First, Robert Fisk puts Saddam Hussein’s lynching into a perspective that only he could provide. If only we could have more Robert Fisks and fewer Anderson Coopers and Katie Courics, our ‘democracy’ might offer the world something other than the freedom to get fat.
Second, it appears that my brother and his wife are filing for divorce. Damn. Very little shocks me anymore, but this is a nasty surprise. If the situation truly is irreconcilable, I hope they can eventually work something out that will allow their wonderful children to have meaningful access to both parents. I know, as does my brother, that growing up a child of divorce becomes exponentially tougher when one of the parents is effectively absent. While I can imagine that the frustration and disappointment that brought an 11-year marriage to the brink of destruction must be quite profound, I am hoping that the two imminent divorcees soon tire of swinging the battle axes long enough to fashion a working relationship regarding the children. My brother and his (soon-to-be-former?) wife have years of anger and frustration ahead of them, and their kids will witness it all (and absorb most of it).
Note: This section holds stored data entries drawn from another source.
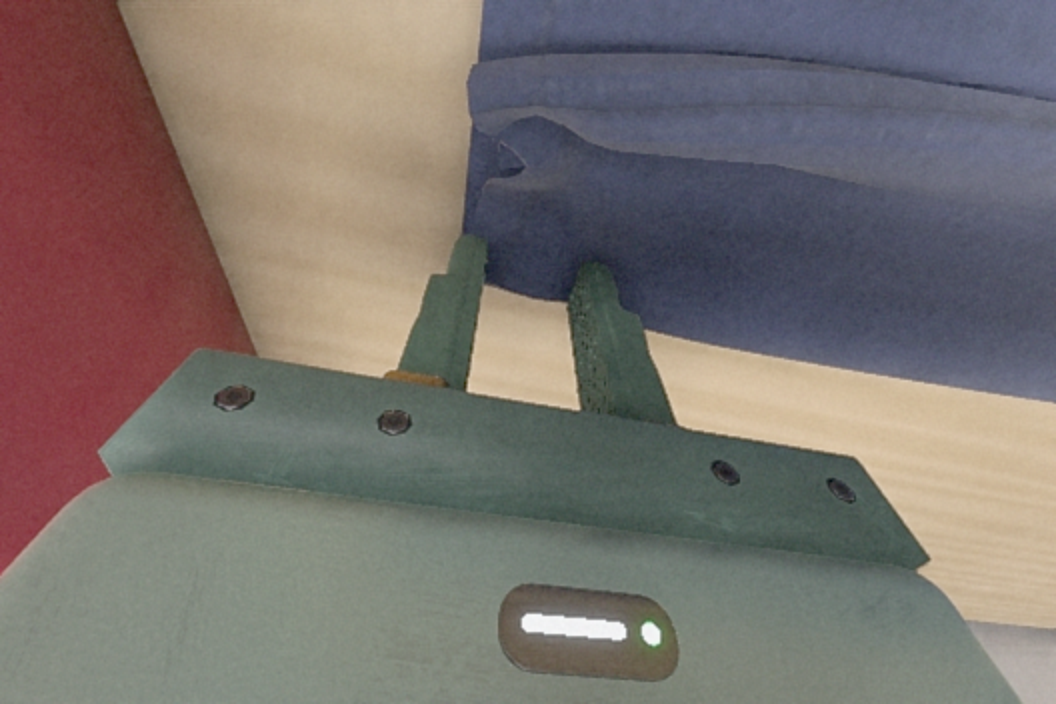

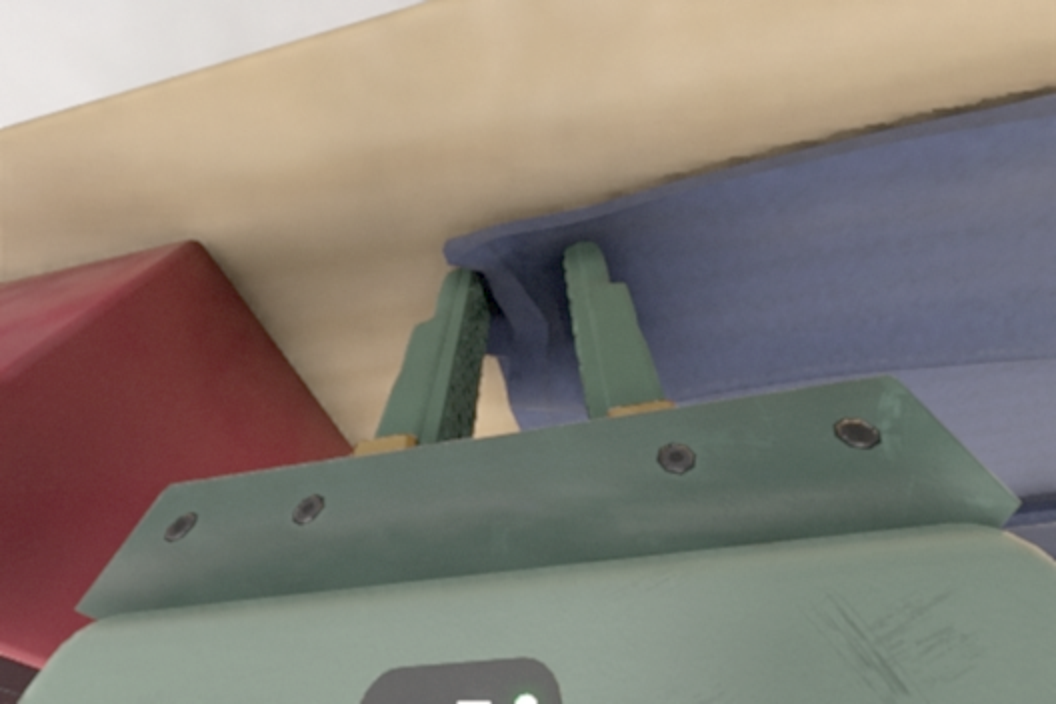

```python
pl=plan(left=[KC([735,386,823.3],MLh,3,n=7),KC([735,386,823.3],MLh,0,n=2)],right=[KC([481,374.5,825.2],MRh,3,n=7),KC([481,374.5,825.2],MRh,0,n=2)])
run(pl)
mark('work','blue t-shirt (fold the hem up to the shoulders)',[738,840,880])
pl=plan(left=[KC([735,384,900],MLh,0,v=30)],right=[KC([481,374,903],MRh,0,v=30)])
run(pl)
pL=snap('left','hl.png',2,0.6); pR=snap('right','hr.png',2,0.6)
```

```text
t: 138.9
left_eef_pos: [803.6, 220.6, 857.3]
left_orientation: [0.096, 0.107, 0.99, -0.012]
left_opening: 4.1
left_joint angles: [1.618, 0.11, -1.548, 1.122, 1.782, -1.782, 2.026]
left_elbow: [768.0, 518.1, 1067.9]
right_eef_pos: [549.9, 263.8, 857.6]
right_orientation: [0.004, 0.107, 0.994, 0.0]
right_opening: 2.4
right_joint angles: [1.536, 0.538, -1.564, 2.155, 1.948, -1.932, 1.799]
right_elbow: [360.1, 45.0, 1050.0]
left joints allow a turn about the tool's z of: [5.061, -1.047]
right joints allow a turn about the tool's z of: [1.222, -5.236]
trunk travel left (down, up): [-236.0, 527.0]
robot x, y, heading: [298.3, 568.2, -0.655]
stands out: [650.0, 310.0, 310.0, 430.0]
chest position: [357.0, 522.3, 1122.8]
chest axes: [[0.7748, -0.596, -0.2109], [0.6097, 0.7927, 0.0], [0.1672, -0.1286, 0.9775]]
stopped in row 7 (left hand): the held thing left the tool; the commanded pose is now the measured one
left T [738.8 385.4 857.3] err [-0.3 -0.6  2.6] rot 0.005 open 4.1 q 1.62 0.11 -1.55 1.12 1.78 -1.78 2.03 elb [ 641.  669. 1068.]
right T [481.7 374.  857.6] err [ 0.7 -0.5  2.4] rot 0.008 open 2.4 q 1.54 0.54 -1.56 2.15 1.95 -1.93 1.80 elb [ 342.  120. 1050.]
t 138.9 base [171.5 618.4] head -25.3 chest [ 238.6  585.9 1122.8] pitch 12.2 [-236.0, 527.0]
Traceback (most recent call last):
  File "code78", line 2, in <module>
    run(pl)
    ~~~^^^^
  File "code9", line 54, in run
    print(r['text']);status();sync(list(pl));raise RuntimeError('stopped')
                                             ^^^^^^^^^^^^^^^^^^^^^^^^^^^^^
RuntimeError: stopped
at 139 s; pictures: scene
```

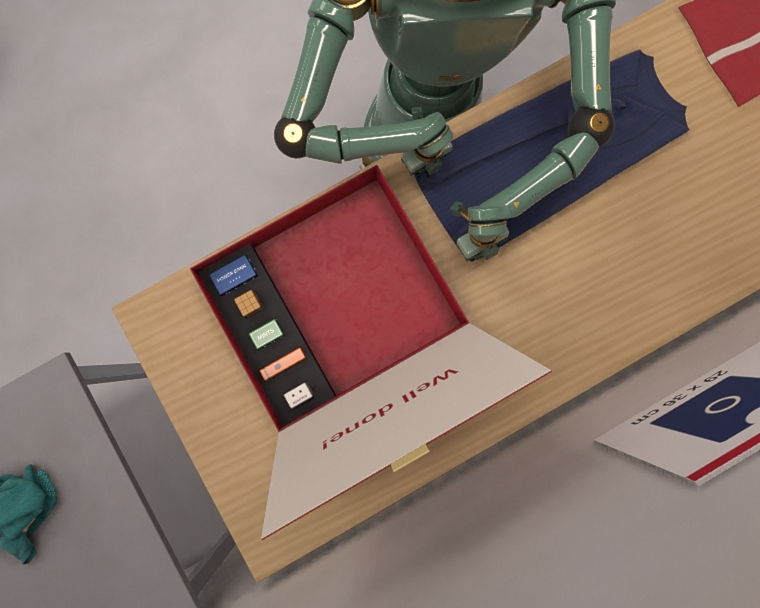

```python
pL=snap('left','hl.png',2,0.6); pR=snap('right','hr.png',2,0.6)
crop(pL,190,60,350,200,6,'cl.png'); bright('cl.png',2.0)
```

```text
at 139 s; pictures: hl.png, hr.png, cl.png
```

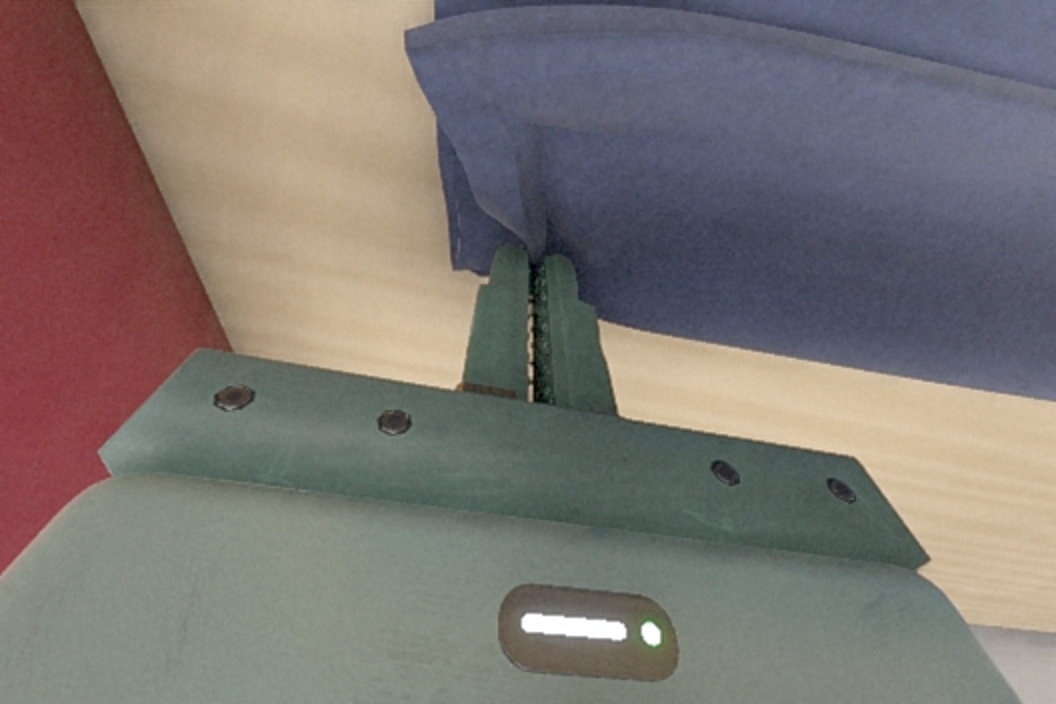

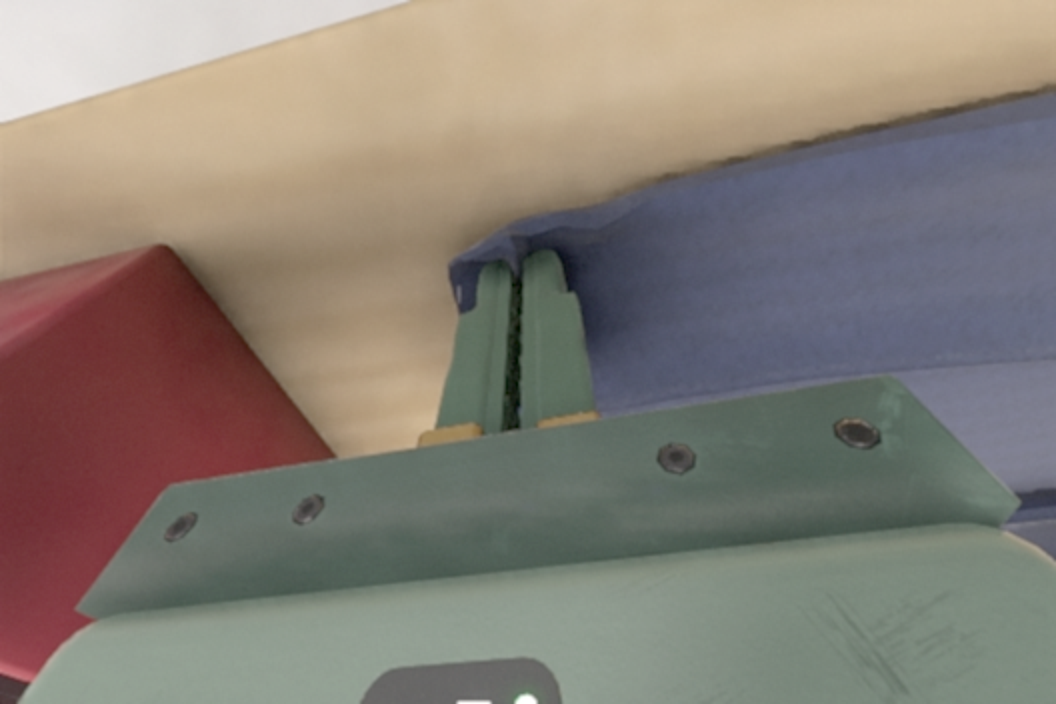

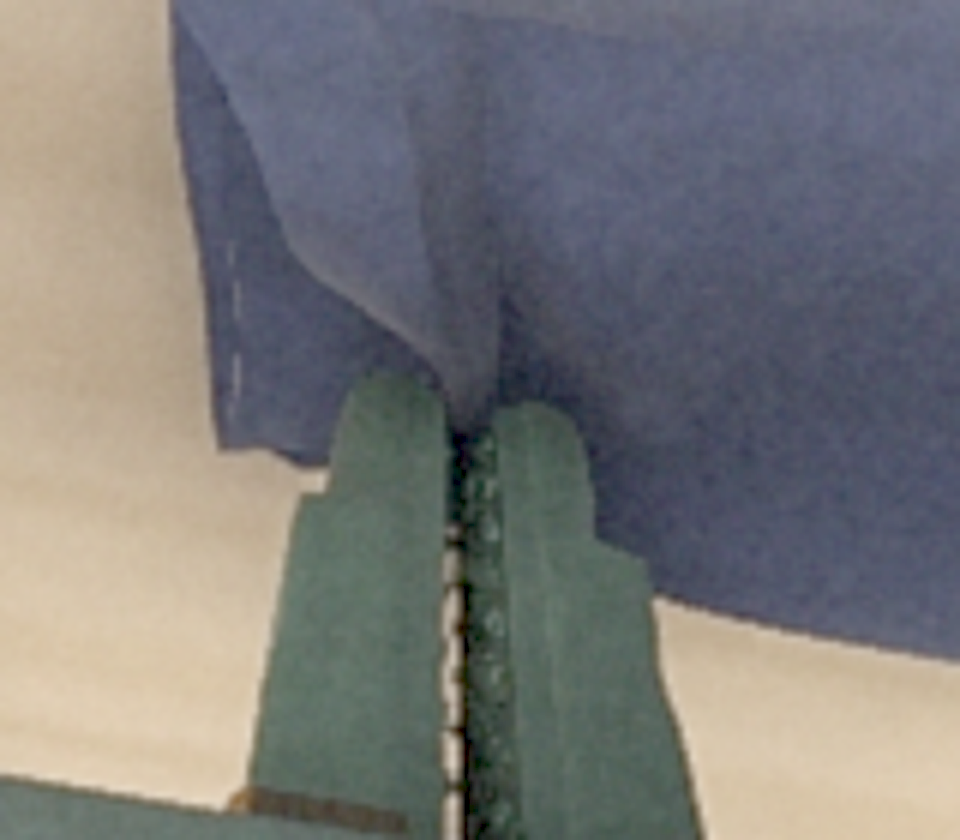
I don’t envy their respective situations, but I hope they can manage to work through this difficult time with whatever grit and determination allowed them to work through their differences for 11 years and still come up with three beautiful young human beings.
Finally, the bigotry and mean-spirited arrogance on display in the Occupied Territories of Palestine came to my mind as I was reading James W. Loewen’s latest book, Sundown Towns. The following blurb sums up what I’ve read so far quite nicely, though it fails to capture the depth and breadth of the moral depravity Loewen has painstakingly recorded:
No blacks allowed, especially after dark. This was the unwritten rule in a “sundown” town. In his trademark revelatory style, bestselling author James W. Loewen explores one of America’s best-kept secrets as he unearths the making of sundown towns and discloses the fact that many white neighborhoods and suburbs are the result of years of racism and segregation. Anna, Illinois; Darien, Connecticut; and Cedar Key, Florida, are just a few examples of the thousands of all-white towns established between 1890 and 1968, many of which still exist today. White residents of these towns used any means possible — including the law, harassment, race riots, and even murder — to keep African Americans and other minority groups out.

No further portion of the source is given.